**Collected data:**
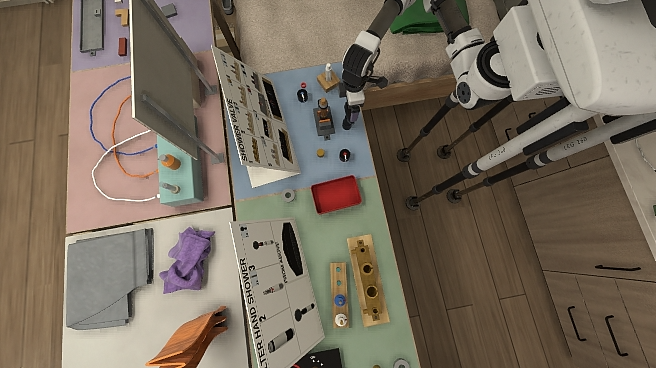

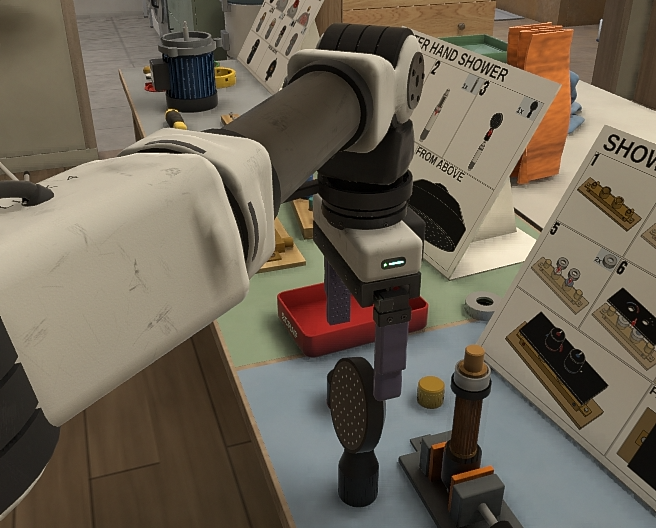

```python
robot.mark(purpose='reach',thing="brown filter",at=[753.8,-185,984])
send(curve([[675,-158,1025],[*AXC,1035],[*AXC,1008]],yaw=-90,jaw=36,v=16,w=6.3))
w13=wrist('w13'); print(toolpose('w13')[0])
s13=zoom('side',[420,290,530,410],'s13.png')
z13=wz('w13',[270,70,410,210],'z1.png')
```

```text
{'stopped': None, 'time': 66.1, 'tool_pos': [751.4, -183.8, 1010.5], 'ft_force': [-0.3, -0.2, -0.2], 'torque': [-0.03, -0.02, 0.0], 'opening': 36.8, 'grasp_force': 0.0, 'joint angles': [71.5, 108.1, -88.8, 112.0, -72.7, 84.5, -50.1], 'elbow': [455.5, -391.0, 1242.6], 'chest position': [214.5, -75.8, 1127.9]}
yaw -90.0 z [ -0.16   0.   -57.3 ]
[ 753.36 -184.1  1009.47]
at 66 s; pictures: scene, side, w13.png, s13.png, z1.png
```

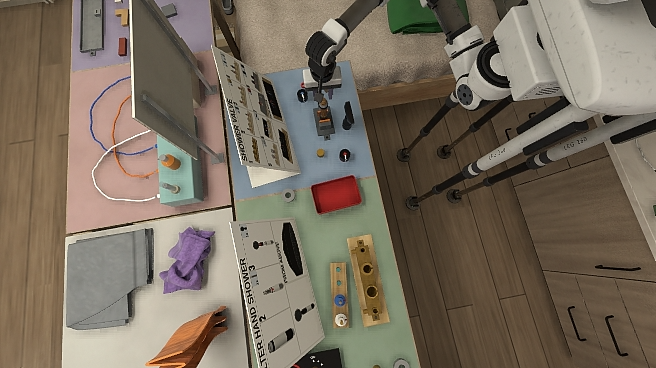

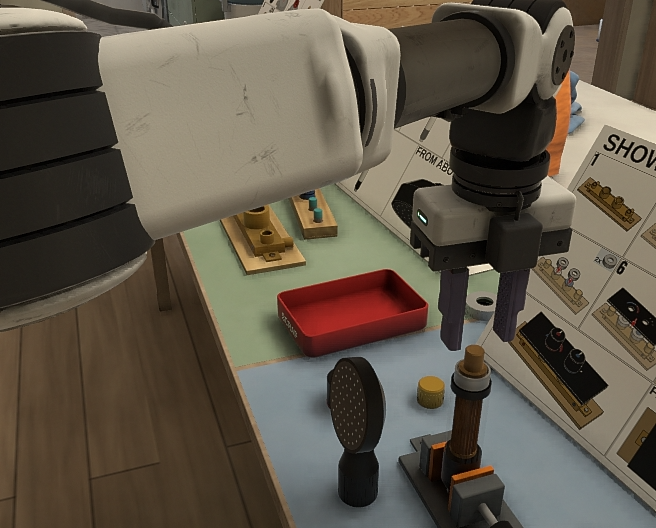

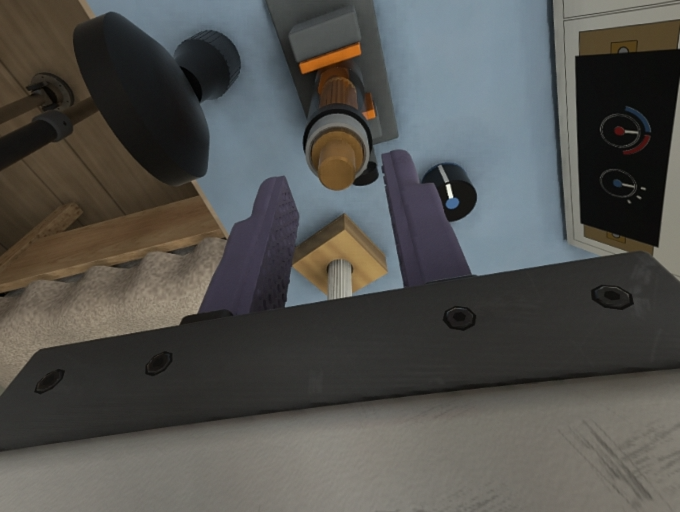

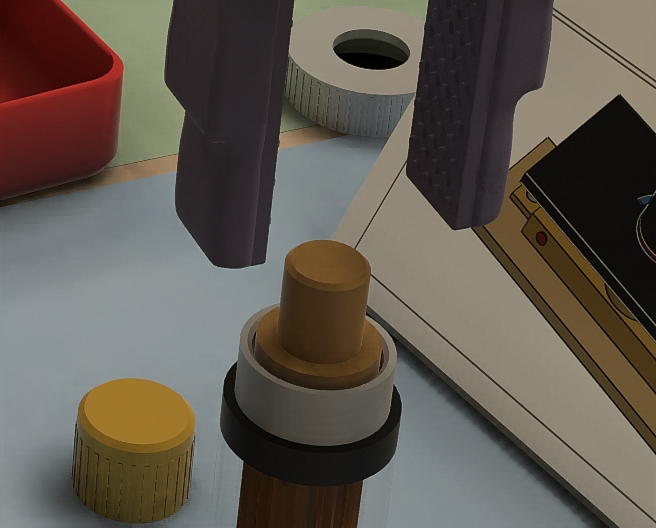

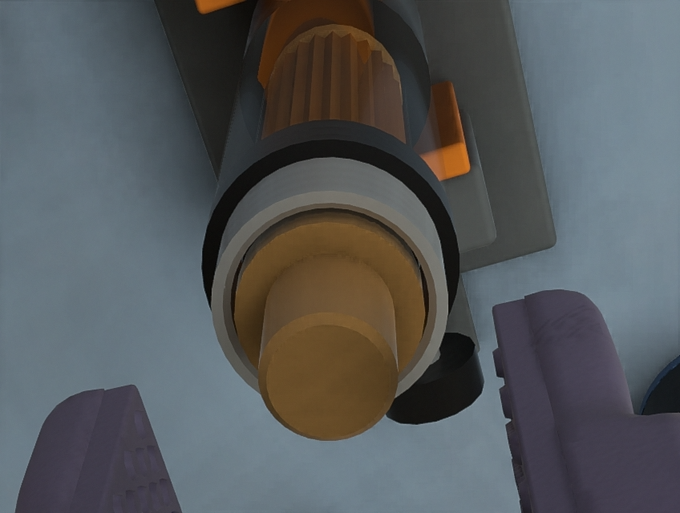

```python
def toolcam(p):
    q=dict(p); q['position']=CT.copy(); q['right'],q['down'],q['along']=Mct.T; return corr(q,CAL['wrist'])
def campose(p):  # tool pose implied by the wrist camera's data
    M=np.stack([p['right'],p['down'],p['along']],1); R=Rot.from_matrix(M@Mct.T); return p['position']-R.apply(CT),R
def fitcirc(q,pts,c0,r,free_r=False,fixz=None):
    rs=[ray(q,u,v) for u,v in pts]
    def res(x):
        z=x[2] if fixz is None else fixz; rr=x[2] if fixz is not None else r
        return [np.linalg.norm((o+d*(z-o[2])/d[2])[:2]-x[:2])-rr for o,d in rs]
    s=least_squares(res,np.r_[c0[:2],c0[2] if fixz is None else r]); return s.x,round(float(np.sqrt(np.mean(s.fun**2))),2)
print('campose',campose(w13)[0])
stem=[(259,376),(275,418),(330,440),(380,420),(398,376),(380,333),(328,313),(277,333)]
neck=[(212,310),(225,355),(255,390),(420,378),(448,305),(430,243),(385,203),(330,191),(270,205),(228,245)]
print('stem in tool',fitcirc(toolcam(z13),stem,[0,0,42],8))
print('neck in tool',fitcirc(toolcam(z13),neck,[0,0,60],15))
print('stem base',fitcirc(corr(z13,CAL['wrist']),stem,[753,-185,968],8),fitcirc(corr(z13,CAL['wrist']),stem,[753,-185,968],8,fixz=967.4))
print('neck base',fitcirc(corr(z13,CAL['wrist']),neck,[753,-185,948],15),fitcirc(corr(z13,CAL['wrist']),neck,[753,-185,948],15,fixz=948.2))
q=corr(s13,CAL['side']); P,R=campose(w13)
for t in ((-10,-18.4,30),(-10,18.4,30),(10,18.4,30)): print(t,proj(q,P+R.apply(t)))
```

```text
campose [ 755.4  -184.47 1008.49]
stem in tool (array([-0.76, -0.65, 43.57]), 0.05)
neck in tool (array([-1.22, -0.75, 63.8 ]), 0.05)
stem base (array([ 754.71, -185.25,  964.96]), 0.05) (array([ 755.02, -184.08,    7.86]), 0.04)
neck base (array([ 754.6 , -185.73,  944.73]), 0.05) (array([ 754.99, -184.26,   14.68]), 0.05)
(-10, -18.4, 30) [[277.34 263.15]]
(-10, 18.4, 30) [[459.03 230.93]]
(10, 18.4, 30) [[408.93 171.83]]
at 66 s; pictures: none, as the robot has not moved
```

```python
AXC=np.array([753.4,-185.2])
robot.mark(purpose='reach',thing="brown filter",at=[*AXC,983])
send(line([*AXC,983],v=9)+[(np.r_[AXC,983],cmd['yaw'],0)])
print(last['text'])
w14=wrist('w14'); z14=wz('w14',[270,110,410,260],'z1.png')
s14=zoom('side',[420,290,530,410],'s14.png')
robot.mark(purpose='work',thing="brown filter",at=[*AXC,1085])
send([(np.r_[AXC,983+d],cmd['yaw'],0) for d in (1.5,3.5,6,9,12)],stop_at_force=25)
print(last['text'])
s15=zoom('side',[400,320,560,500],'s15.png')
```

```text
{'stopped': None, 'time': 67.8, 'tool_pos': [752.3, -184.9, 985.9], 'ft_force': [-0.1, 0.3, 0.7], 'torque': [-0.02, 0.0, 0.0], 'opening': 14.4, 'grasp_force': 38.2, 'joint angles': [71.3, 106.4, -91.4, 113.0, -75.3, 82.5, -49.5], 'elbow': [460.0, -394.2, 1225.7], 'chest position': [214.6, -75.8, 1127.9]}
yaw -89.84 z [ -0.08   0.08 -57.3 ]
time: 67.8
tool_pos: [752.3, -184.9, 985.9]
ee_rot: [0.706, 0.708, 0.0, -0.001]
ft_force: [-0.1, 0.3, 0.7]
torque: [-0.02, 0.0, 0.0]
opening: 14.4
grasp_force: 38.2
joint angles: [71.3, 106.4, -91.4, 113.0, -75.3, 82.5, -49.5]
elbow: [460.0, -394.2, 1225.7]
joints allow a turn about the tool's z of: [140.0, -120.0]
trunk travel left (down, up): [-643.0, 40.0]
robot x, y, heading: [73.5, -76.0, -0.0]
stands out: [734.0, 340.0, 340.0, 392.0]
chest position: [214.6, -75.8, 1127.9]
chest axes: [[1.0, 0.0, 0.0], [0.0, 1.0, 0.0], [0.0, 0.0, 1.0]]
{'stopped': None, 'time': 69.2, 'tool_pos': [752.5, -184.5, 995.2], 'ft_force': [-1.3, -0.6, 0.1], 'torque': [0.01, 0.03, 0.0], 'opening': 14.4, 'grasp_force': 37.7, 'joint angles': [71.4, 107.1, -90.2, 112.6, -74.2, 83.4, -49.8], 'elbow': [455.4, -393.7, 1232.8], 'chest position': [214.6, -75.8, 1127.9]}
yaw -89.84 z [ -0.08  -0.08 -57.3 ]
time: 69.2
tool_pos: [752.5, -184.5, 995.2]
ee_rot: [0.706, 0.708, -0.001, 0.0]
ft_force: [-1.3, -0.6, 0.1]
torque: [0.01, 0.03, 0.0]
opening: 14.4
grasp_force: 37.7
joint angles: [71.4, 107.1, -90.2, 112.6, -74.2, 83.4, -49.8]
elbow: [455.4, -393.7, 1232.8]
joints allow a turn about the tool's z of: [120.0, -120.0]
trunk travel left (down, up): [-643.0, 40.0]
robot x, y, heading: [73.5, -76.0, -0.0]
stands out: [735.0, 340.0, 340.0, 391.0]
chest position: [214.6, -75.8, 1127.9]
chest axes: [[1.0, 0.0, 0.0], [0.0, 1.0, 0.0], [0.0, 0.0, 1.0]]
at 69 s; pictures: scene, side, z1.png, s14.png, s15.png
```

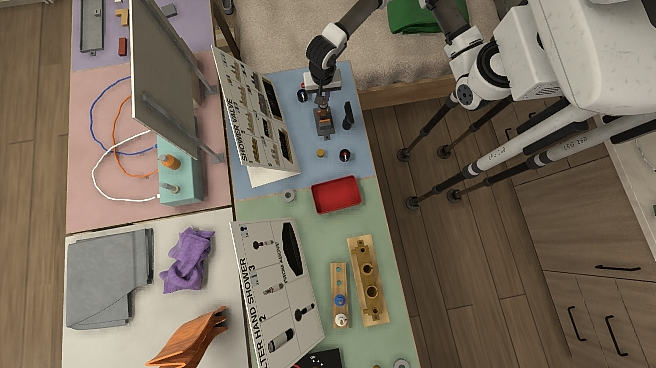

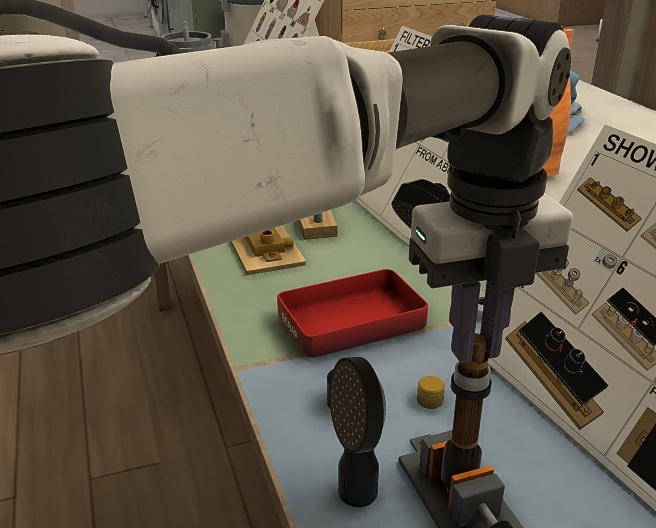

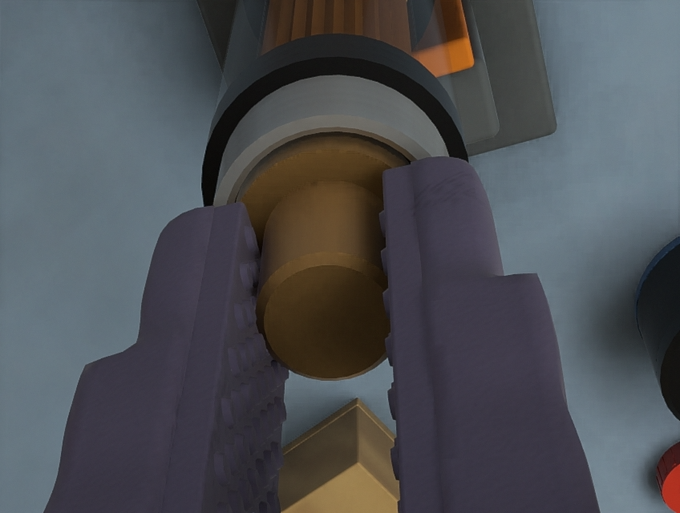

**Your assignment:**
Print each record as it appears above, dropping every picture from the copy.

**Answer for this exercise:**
```python
robot.mark(purpose='reach',thing="brown filter",at=[753.8,-185,984])
send(curve([[675,-158,1025],[*AXC,1035],[*AXC,1008]],yaw=-90,jaw=36,v=16,w=6.3))
w13=wrist('w13'); print(toolpose('w13')[0])
s13=zoom('side',[420,290,530,410],'s13.png')
z13=wz('w13',[270,70,410,210],'z1.png')
```

```text
{'stopped': None, 'time': 66.1, 'tool_pos': [751.4, -183.8, 1010.5], 'ft_force': [-0.3, -0.2, -0.2], 'torque': [-0.03, -0.02, 0.0], 'opening': 36.8, 'grasp_force': 0.0, 'joint angles': [71.5, 108.1, -88.8, 112.0, -72.7, 84.5, -50.1], 'elbow': [455.5, -391.0, 1242.6], 'chest position': [214.5, -75.8, 1127.9]}
yaw -90.0 z [ -0.16   0.   -57.3 ]
[ 753.36 -184.1  1009.47]
at 66 s; pictures: scene, side, w13.png, s13.png, z1.png
```






```python
def toolcam(p):
    q=dict(p); q['position']=CT.copy(); q['right'],q['down'],q['along']=Mct.T; return corr(q,CAL['wrist'])
def campose(p):  # tool pose implied by the wrist camera's data
    M=np.stack([p['right'],p['down'],p['along']],1); R=Rot.from_matrix(M@Mct.T); return p['position']-R.apply(CT),R
def fitcirc(q,pts,c0,r,free_r=False,fixz=None):
    rs=[ray(q,u,v) for u,v in pts]
    def res(x):
        z=x[2] if fixz is None else fixz; rr=x[2] if fixz is not None else r
        return [np.linalg.norm((o+d*(z-o[2])/d[2])[:2]-x[:2])-rr for o,d in rs]
    s=least_squares(res,np.r_[c0[:2],c0[2] if fixz is None else r]); return s.x,round(float(np.sqrt(np.mean(s.fun**2))),2)
print('campose',campose(w13)[0])
stem=[(259,376),(275,418),(330,440),(380,420),(398,376),(380,333),(328,313),(277,333)]
neck=[(212,310),(225,355),(255,390),(420,378),(448,305),(430,243),(385,203),(330,191),(270,205),(228,245)]
print('stem in tool',fitcirc(toolcam(z13),stem,[0,0,42],8))
print('neck in tool',fitcirc(toolcam(z13),neck,[0,0,60],15))
print('stem base',fitcirc(corr(z13,CAL['wrist']),stem,[753,-185,968],8),fitcirc(corr(z13,CAL['wrist']),stem,[753,-185,968],8,fixz=967.4))
print('neck base',fitcirc(corr(z13,CAL['wrist']),neck,[753,-185,948],15),fitcirc(corr(z13,CAL['wrist']),neck,[753,-185,948],15,fixz=948.2))
q=corr(s13,CAL['side']); P,R=campose(w13)
for t in ((-10,-18.4,30),(-10,18.4,30),(10,18.4,30)): print(t,proj(q,P+R.apply(t)))
```

```text
campose [ 755.4  -184.47 1008.49]
stem in tool (array([-0.76, -0.65, 43.57]), 0.05)
neck in tool (array([-1.22, -0.75, 63.8 ]), 0.05)
stem base (array([ 754.71, -185.25,  964.96]), 0.05) (array([ 755.02, -184.08,    7.86]), 0.04)
neck base (array([ 754.6 , -185.73,  944.73]), 0.05) (array([ 754.99, -184.26,   14.68]), 0.05)
(-10, -18.4, 30) [[277.34 263.15]]
(-10, 18.4, 30) [[459.03 230.93]]
(10, 18.4, 30) [[408.93 171.83]]
at 66 s; pictures: none, as the robot has not moved
```

```python
AXC=np.array([753.4,-185.2])
robot.mark(purpose='reach',thing="brown filter",at=[*AXC,983])
send(line([*AXC,983],v=9)+[(np.r_[AXC,983],cmd['yaw'],0)])
print(last['text'])
w14=wrist('w14'); z14=wz('w14',[270,110,410,260],'z1.png')
s14=zoom('side',[420,290,530,410],'s14.png')
robot.mark(purpose='work',thing="brown filter",at=[*AXC,1085])
send([(np.r_[AXC,983+d],cmd['yaw'],0) for d in (1.5,3.5,6,9,12)],stop_at_force=25)
print(last['text'])
s15=zoom('side',[400,320,560,500],'s15.png')
```

```text
{'stopped': None, 'time': 67.8, 'tool_pos': [752.3, -184.9, 985.9], 'ft_force': [-0.1, 0.3, 0.7], 'torque': [-0.02, 0.0, 0.0], 'opening': 14.4, 'grasp_force': 38.2, 'joint angles': [71.3, 106.4, -91.4, 113.0, -75.3, 82.5, -49.5], 'elbow': [460.0, -394.2, 1225.7], 'chest position': [214.6, -75.8, 1127.9]}
yaw -89.84 z [ -0.08   0.08 -57.3 ]
time: 67.8
tool_pos: [752.3, -184.9, 985.9]
ee_rot: [0.706, 0.708, 0.0, -0.001]
ft_force: [-0.1, 0.3, 0.7]
torque: [-0.02, 0.0, 0.0]
opening: 14.4
grasp_force: 38.2
joint angles: [71.3, 106.4, -91.4, 113.0, -75.3, 82.5, -49.5]
elbow: [460.0, -394.2, 1225.7]
joints allow a turn about the tool's z of: [140.0, -120.0]
trunk travel left (down, up): [-643.0, 40.0]
robot x, y, heading: [73.5, -76.0, -0.0]
stands out: [734.0, 340.0, 340.0, 392.0]
chest position: [214.6, -75.8, 1127.9]
chest axes: [[1.0, 0.0, 0.0], [0.0, 1.0, 0.0], [0.0, 0.0, 1.0]]
{'stopped': None, 'time': 69.2, 'tool_pos': [752.5, -184.5, 995.2], 'ft_force': [-1.3, -0.6, 0.1], 'torque': [0.01, 0.03, 0.0], 'opening': 14.4, 'grasp_force': 37.7, 'joint angles': [71.4, 107.1, -90.2, 112.6, -74.2, 83.4, -49.8], 'elbow': [455.4, -393.7, 1232.8], 'chest position': [214.6, -75.8, 1127.9]}
yaw -89.84 z [ -0.08  -0.08 -57.3 ]
time: 69.2
tool_pos: [752.5, -184.5, 995.2]
ee_rot: [0.706, 0.708, -0.001, 0.0]
ft_force: [-1.3, -0.6, 0.1]
torque: [0.01, 0.03, 0.0]
opening: 14.4
grasp_force: 37.7
joint angles: [71.4, 107.1, -90.2, 112.6, -74.2, 83.4, -49.8]
elbow: [455.4, -393.7, 1232.8]
joints allow a turn about the tool's z of: [120.0, -120.0]
trunk travel left (down, up): [-643.0, 40.0]
robot x, y, heading: [73.5, -76.0, -0.0]
stands out: [735.0, 340.0, 340.0, 391.0]
chest position: [214.6, -75.8, 1127.9]
chest axes: [[1.0, 0.0, 0.0], [0.0, 1.0, 0.0], [0.0, 0.0, 1.0]]
at 69 s; pictures: scene, side, z1.png, s14.png, s15.png
```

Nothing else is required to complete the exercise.